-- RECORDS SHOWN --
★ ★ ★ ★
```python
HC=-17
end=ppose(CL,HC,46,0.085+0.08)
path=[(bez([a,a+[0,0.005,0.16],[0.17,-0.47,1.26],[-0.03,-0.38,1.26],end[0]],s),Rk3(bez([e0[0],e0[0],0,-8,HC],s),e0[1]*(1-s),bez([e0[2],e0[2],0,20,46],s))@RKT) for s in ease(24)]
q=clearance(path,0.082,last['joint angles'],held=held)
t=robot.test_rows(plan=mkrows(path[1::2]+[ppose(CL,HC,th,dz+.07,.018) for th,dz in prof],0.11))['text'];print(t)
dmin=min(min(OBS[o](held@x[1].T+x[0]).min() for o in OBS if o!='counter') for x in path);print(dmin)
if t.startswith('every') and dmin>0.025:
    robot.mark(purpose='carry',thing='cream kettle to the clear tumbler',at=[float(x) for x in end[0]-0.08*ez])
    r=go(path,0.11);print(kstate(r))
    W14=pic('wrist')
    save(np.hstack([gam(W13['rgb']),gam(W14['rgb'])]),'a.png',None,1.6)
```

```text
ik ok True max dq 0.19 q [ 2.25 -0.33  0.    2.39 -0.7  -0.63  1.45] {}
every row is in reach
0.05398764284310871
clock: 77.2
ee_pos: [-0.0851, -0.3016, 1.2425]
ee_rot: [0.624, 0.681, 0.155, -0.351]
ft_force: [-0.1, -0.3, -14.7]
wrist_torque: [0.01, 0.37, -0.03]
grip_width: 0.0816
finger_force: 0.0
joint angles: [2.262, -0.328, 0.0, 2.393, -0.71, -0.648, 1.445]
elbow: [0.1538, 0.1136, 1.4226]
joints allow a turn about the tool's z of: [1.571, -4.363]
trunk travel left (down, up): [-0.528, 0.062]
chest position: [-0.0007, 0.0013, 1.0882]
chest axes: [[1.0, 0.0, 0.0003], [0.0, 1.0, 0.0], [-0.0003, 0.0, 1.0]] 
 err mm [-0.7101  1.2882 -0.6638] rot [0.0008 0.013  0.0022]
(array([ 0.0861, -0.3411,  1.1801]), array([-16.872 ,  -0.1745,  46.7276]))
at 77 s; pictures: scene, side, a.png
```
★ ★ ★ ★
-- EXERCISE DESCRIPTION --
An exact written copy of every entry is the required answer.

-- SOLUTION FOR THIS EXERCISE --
```python
HC=-17
end=ppose(CL,HC,46,0.085+0.08)
path=[(bez([a,a+[0,0.005,0.16],[0.17,-0.47,1.26],[-0.03,-0.38,1.26],end[0]],s),Rk3(bez([e0[0],e0[0],0,-8,HC],s),e0[1]*(1-s),bez([e0[2],e0[2],0,20,46],s))@RKT) for s in ease(24)]
q=clearance(path,0.082,last['joint angles'],held=held)
t=robot.test_rows(plan=mkrows(path[1::2]+[ppose(CL,HC,th,dz+.07,.018) for th,dz in prof],0.11))['text'];print(t)
dmin=min(min(OBS[o](held@x[1].T+x[0]).min() for o in OBS if o!='counter') for x in path);print(dmin)
if t.startswith('every') and dmin>0.025:
    robot.mark(purpose='carry',thing='cream kettle to the clear tumbler',at=[float(x) for x in end[0]-0.08*ez])
    r=go(path,0.11);print(kstate(r))
    W14=pic('wrist')
    save(np.hstack([gam(W13['rgb']),gam(W14['rgb'])]),'a.png',None,1.6)
```

```text
ik ok True max dq 0.19 q [ 2.25 -0.33  0.    2.39 -0.7  -0.63  1.45] {}
every row is in reach
0.05398764284310871
clock: 77.2
ee_pos: [-0.0851, -0.3016, 1.2425]
ee_rot: [0.624, 0.681, 0.155, -0.351]
ft_force: [-0.1, -0.3, -14.7]
wrist_torque: [0.01, 0.37, -0.03]
grip_width: 0.0816
finger_force: 0.0
joint angles: [2.262, -0.328, 0.0, 2.393, -0.71, -0.648, 1.445]
elbow: [0.1538, 0.1136, 1.4226]
joints allow a turn about the tool's z of: [1.571, -4.363]
trunk travel left (down, up): [-0.528, 0.062]
chest position: [-0.0007, 0.0013, 1.0882]
chest axes: [[1.0, 0.0, 0.0003], [0.0, 1.0, 0.0], [-0.0003, 0.0, 1.0]] 
 err mm [-0.7101  1.2882 -0.6638] rot [0.0008 0.013  0.0022]
(array([ 0.0861, -0.3411,  1.1801]), array([-16.872 ,  -0.1745,  46.7276]))
at 77 s; pictures: scene, side, a.png
```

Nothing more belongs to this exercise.